Lo miró. Un ligero sudor le cubría la frente, aunque Miri creía que el laboratorio
era un lugar fresco. Parecía conmocionado. Las cadenas de Miri incluían
movimientos sísmicos, los efectos de la adrenalina, la compresión de gases que
formaban la ignición que creaba las estrellas.
—¿Qué est-t-tán haciendo en el l-l-laboratorio? —le preguntó. Ricky Keller
sacudió la cabeza.
—¿Cuándo te unirás al Consejo? —le preguntó bruscamente.
—A l-l-los dieciséis. F-f-faltan dos años y dos m-m-meses.
Su padre sonrió, y esa sonrisa desplegó una cadena que volvió,
sorprendentemente, a una red de noticias de los Durmientes que ella había visto
varios meses antes y en la que no había vuelto a pensar: una historia, evidentemente
de ficción, de un libro místico primordial para varias religiones de los Durmientes.
Un hombre llamado Job había sido despojado de todas sus pertenencias sin que él
luchara por defenderse ni tramara nada para recuperarlas o reemplazarlas. Miri había
pensado que Job era un hombre débil, o estúpido, o ambas cosas, y había perdido
interés en la emisión antes de que ésta terminara. Pero ahora la sonrisa de su padre le
recordó el rostro resignado del actor. Sin embargo, todo lo que su padre dijo fue:
—Fantástico. Te necesitamos en el Consejo.

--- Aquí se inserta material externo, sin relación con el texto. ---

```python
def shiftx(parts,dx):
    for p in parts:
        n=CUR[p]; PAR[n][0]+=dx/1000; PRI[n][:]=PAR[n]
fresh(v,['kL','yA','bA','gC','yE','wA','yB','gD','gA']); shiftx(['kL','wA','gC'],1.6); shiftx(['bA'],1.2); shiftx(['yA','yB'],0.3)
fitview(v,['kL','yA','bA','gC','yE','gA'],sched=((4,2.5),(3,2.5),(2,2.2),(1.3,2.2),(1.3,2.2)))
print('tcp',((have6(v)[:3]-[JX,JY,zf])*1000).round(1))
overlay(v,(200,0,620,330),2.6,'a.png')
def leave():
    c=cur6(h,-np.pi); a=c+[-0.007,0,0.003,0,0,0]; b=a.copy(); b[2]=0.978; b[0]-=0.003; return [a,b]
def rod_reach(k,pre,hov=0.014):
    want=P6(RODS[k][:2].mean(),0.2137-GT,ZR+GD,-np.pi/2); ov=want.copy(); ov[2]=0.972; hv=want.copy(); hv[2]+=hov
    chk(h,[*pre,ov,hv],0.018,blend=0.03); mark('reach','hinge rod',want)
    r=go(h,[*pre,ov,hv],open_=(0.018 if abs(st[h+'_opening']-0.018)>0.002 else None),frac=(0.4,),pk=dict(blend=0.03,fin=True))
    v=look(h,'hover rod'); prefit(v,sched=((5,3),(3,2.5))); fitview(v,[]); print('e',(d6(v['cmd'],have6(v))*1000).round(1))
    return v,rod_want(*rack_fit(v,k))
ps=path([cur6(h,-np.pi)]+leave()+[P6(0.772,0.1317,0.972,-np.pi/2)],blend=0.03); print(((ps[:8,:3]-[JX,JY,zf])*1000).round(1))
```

—¿P-p-por qué? —preguntó Miri en tono cortante, furiosa al ver que tardaba
tanto en pronunciar las palabras mientras se sentía reconfortada por el hecho de que
él la necesitara.
Pero él no contestó.

Will Sandaleros dijo:


—Ahora.
Jennifer se inclinó hacia delante y observó la burbuja holográfica tridimensional.
A miles de kilómetros de distancia, en el espacio, la burbuja original se infló,
comprimida con aire corriente, y liberó a los ratones de su estado semihipotérmico.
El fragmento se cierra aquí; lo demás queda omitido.